Diodes do have a resistance and voltage-drop. Just not perfectly linear. Forward-voltage (Vf) to amps flowed is in the XM-L datasheet and you can derive a resistance from that.
Originally Posted by unterhausen
Regulators actually don't change voltage in order to maintain current. Linear regulators like the LM317T uses a voltage-divider and shunt-to-ground in order to provide a fixed current output. It takes whatever voltage is fed to it and splits it into two legs (Y). For example, with a 6v input:
LEG1 = 3.35v output to LED in order to flow 3000ma
LEG2 = 6-3.35v = 2.65v @ 3000ma is shunt to ground
The power-source in this case (batteries, transformers, etc.) will be outputting 6v @ 3000ma or 18w total. This is then split by the regulator to send 3.35v @3000ma to the LED (10w) and 2.65v@3000ma to ground (8w). Based upon the total consumption, 18w, and 10w actually used, you can consider this regulator to be 55% efficient.
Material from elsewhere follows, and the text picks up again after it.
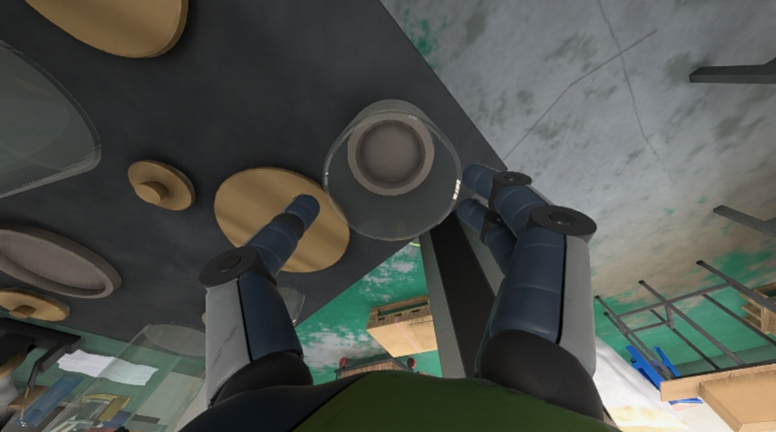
More modern regulators, such as the AMC 7135 PIC, sends full-voltage across to the driven LED. Current is regulated with PWM, like a fuel-injector. There is no shunt-to-ground to dissipate the un-needed voltage that would've resulted in too much current flowing. A 13v battery can actually run a 3.35v Vf LED @3000ma by driving it at 25% duty-cycle. When battery-voltage drops near 3.35v, the regulator will use 100% duty-cycle (direct-drive) and connect the power-source directly to LED. In this case, you can consider this regulator to be 100% efficient.
If the 7135 is configured in a buck-boost configuration, it can even raise the supply voltage if it's less than the Vf of the LED. Common department-store flashlights (Husky from Home Depot), that uses 2x 1.5 AA or D batteries in series for 3v supply uses a boost circuit to send a higher 3.35v to 4.5v to the LED, like a P7.